Tuesday, April 20, 2010
Light-Sport Chronicles: Reading The Tea Leaves
Some things to watch for...and watch out for
After his tour, all the airlines were laying off pilots. He went back to school for a degree in industrial management, and eventually went to work for AMD, the computer CPU chip maker. That was the end of his flying for the next 25 years.
When the bug bit again in 1995, he amassed expertise in ultralight ground and flight instruction. Today, his favorite ride is a powered parachute. “It’s all open-cockpit, low-and-slow flying, ” he says, “about as close as you can get to sprouting wings.”
Sweeney dove into the regulatory and developmental side of recreational flying as a board member of the U.S. Ultralight Association and FAAST (FAA Safety Team), and a member of several ASTM committees since the beginning of the light-sport movement.

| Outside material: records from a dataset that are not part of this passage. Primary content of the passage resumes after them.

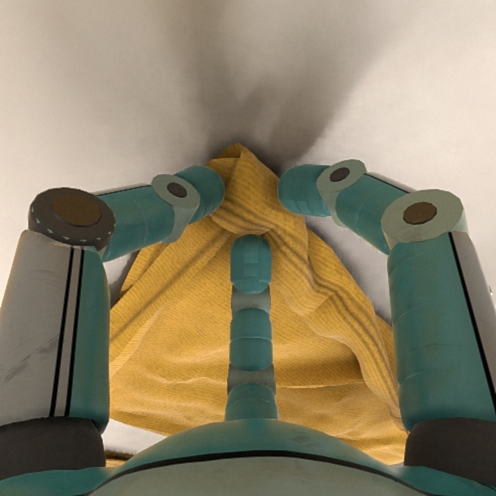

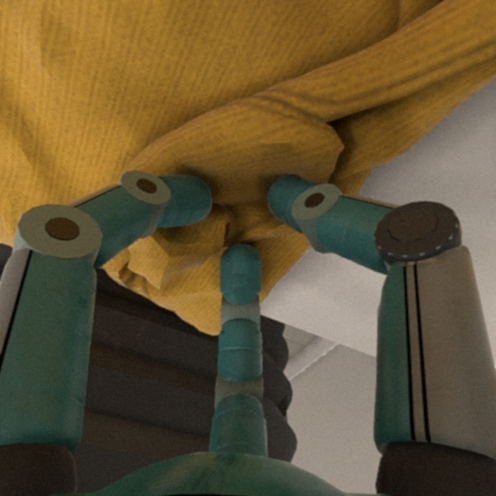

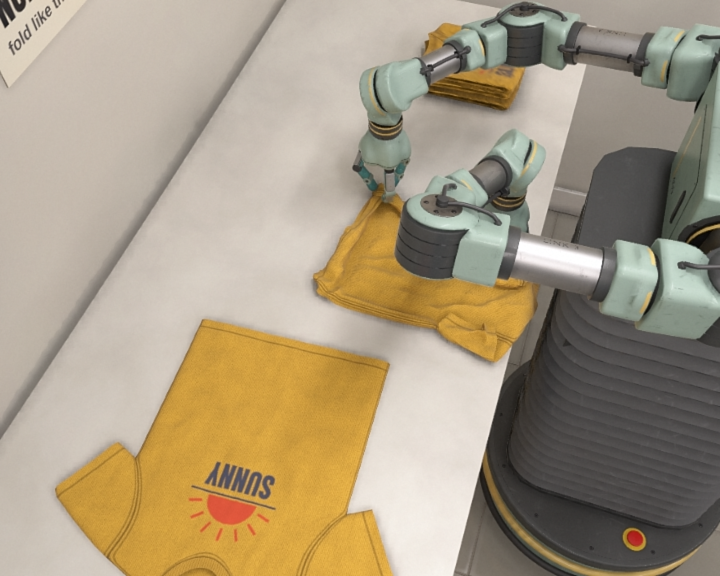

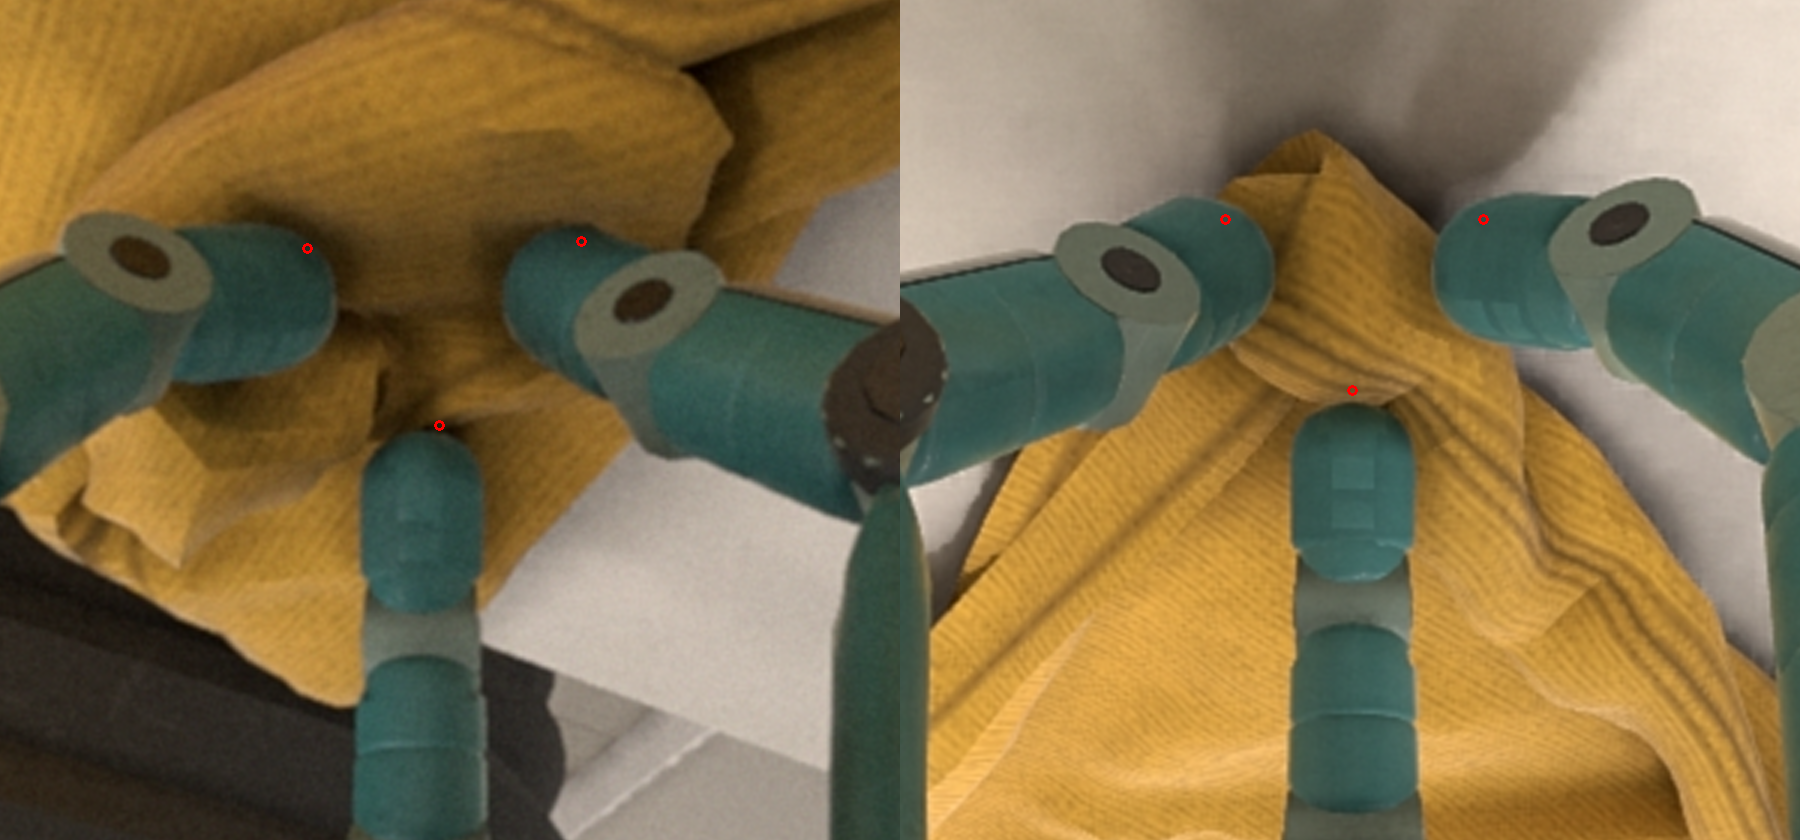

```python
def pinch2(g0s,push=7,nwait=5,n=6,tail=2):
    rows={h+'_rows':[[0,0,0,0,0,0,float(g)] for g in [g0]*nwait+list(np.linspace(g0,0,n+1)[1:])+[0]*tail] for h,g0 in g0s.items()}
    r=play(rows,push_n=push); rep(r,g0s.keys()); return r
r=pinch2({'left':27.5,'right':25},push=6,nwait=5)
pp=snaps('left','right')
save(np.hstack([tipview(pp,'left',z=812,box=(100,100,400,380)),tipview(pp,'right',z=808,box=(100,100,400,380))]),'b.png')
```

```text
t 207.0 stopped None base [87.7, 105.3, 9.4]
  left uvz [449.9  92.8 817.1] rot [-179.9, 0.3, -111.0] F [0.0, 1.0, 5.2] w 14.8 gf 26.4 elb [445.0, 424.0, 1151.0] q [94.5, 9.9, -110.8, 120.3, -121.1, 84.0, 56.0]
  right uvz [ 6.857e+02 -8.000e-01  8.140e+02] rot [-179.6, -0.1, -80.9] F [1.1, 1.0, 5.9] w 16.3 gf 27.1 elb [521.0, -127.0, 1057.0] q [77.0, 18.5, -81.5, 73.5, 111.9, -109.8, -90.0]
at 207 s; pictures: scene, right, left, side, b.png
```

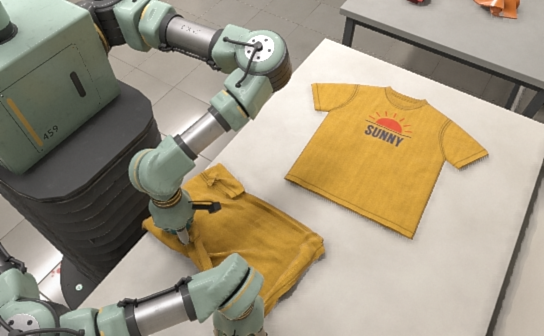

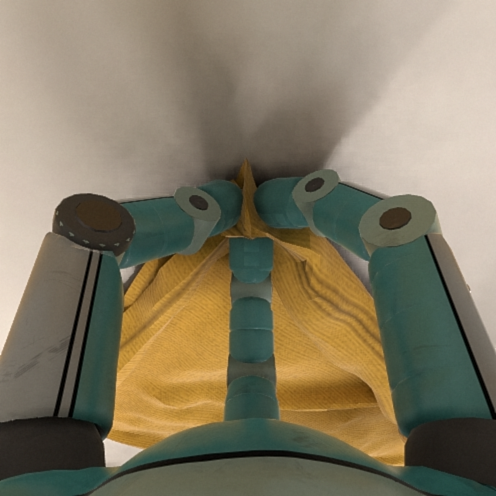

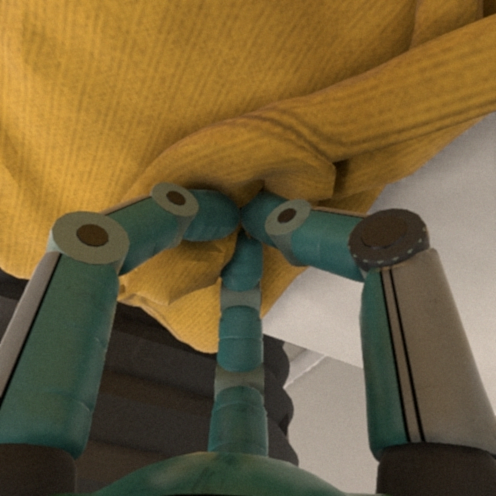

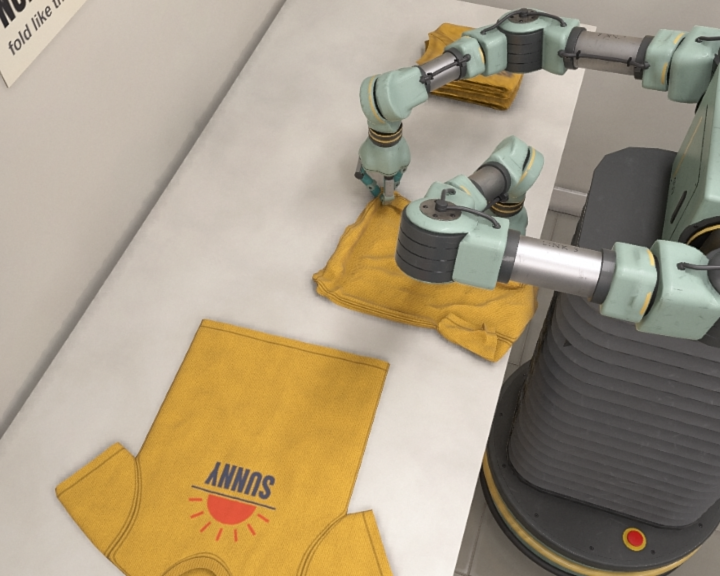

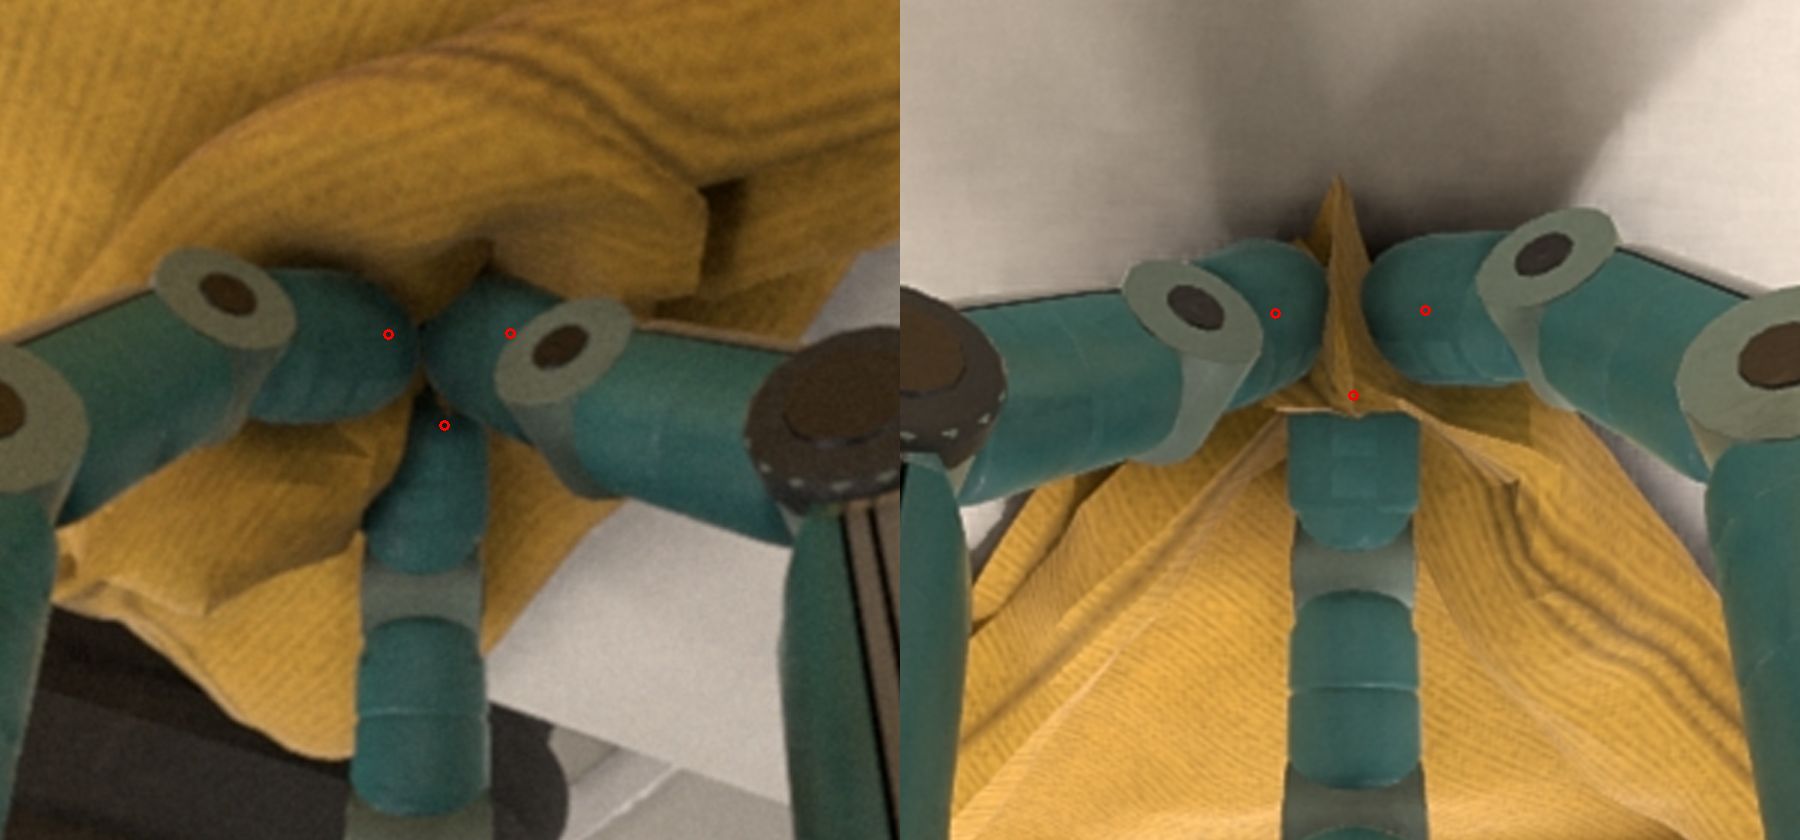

When the sport pilot rule officially came online in 2004, ultralights, pilots and UL instructors were brought on board during three major transition periods. Jim Sweeney was a major player, traveling to cities to teach ground school courses so pilots could get “legit.”
All along, he has kept an eagle eye on the sport flying industry and the FAA’s regulation of it. “And I see three major areas showing up this year,” he prophecies. “Increased LSA flight training, some manufacturer shakeout and further encroachment on our flying freedoms due to fears of terrorism.”